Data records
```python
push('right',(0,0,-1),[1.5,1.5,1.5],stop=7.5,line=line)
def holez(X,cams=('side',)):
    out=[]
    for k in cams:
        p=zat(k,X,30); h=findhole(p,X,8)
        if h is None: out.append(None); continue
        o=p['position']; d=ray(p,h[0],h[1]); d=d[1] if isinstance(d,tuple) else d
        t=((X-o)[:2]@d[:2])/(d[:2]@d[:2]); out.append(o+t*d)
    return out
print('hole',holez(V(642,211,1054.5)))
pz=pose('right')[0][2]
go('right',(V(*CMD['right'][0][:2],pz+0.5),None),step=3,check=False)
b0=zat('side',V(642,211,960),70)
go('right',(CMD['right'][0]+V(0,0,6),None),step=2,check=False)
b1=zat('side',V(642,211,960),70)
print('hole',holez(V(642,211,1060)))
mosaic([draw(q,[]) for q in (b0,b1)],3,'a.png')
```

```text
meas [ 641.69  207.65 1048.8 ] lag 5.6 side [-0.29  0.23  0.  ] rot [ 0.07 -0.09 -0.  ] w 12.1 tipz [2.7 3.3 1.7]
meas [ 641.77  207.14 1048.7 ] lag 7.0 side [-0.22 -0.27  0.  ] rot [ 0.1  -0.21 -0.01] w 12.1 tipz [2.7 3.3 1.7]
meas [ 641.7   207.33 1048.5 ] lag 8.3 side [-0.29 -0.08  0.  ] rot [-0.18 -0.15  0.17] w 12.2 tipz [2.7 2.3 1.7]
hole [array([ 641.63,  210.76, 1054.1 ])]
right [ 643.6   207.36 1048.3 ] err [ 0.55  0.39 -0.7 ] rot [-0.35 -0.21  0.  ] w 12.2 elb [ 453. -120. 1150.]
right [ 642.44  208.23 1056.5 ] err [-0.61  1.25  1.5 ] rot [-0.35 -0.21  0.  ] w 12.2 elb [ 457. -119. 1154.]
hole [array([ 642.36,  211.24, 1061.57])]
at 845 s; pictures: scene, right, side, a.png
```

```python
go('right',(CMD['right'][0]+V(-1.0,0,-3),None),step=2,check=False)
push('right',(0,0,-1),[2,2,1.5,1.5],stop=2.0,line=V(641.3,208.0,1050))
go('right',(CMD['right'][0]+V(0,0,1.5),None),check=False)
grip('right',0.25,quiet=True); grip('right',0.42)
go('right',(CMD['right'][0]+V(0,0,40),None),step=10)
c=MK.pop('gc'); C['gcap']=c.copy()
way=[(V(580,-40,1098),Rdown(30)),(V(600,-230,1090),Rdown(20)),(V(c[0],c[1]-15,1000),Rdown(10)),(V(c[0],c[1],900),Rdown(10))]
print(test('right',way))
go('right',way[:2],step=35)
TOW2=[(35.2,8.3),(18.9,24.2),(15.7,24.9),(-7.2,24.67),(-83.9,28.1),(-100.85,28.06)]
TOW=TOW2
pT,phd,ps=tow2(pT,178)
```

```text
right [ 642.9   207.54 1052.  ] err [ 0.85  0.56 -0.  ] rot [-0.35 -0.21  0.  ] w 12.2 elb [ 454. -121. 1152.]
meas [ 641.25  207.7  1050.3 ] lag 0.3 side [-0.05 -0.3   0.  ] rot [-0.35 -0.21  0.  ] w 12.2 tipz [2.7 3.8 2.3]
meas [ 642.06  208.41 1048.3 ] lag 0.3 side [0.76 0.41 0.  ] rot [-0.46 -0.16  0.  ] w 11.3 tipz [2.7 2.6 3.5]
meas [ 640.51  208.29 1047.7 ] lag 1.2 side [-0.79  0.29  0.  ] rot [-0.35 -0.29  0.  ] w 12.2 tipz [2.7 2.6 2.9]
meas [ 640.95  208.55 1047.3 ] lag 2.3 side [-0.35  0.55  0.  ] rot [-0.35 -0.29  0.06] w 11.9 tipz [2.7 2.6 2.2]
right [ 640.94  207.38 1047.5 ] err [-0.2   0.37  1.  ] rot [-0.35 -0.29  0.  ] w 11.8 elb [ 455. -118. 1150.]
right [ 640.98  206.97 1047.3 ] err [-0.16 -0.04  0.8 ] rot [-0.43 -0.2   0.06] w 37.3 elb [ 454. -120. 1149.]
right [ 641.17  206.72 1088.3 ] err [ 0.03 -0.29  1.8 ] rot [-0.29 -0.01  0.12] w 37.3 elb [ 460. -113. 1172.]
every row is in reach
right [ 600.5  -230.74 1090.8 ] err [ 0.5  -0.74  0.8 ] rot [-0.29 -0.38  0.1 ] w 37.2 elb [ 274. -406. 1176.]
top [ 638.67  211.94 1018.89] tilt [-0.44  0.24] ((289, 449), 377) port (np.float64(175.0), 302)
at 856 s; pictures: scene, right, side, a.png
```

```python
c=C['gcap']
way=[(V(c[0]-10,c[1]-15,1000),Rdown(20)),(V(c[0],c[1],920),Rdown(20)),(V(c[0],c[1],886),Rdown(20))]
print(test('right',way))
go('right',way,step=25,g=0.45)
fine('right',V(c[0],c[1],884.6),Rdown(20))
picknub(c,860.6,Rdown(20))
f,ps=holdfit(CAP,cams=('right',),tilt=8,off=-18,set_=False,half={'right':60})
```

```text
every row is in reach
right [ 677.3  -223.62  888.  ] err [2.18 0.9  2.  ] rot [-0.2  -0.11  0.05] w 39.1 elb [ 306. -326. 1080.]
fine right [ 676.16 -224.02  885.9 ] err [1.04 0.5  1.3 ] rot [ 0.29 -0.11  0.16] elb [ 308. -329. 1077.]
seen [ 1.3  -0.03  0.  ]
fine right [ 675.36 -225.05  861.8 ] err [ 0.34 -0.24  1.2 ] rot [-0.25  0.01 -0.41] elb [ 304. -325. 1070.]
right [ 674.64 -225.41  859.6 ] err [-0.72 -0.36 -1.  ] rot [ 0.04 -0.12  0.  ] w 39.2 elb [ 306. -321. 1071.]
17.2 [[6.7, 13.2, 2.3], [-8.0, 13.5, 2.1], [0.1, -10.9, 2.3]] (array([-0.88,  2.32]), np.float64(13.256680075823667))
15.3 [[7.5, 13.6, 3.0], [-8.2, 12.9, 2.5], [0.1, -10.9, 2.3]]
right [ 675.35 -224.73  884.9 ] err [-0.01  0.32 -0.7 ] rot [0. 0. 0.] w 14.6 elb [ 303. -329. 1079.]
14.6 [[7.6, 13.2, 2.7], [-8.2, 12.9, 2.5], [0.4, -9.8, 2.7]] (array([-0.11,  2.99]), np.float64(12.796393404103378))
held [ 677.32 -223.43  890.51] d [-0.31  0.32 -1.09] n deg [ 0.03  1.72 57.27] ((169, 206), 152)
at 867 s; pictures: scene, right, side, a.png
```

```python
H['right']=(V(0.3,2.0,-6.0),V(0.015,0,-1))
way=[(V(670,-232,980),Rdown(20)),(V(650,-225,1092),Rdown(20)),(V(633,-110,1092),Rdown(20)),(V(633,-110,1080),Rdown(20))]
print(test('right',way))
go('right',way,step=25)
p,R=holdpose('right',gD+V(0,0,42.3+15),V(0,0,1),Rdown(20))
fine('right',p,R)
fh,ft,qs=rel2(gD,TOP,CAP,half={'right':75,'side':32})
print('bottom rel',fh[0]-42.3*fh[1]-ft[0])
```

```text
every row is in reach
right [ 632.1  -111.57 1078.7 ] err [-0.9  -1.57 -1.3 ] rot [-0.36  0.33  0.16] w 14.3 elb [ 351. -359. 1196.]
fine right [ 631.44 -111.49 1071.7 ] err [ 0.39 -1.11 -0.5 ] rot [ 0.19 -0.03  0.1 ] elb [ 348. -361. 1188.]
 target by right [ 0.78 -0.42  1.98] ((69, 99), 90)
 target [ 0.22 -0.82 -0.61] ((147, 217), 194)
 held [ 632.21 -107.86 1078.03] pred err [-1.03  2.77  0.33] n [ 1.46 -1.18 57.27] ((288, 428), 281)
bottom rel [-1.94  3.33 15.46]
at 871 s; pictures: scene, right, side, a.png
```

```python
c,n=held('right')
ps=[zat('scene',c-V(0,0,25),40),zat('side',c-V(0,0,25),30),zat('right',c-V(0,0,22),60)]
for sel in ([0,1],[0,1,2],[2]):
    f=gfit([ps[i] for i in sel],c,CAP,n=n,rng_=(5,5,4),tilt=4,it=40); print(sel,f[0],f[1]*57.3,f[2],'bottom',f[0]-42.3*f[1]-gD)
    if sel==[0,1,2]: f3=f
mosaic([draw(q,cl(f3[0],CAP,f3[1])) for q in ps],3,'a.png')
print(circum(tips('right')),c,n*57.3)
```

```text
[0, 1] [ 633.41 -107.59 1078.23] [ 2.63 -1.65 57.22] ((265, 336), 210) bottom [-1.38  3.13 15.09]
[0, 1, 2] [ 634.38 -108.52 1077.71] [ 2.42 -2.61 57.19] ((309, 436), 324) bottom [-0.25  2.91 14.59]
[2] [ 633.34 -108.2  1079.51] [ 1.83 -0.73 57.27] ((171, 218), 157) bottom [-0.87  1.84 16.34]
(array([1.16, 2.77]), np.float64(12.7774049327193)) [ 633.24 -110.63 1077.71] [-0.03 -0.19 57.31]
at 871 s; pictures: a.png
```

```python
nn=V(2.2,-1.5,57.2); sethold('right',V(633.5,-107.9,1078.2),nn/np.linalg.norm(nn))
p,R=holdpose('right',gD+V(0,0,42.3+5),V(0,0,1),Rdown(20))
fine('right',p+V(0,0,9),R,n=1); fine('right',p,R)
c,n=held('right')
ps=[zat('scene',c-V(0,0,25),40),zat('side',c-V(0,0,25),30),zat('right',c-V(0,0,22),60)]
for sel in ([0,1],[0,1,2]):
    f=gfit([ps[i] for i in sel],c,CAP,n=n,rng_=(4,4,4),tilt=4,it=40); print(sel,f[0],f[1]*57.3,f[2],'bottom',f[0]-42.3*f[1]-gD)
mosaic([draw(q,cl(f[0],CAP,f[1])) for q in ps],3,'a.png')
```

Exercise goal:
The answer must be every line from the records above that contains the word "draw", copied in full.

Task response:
mosaic([draw(q,[]) for q in (b0,b1)],3,'a.png')
mosaic([draw(q,cl(f3[0],CAP,f3[1])) for q in ps],3,'a.png')
mosaic([draw(q,cl(f[0],CAP,f[1])) for q in ps],3,'a.png')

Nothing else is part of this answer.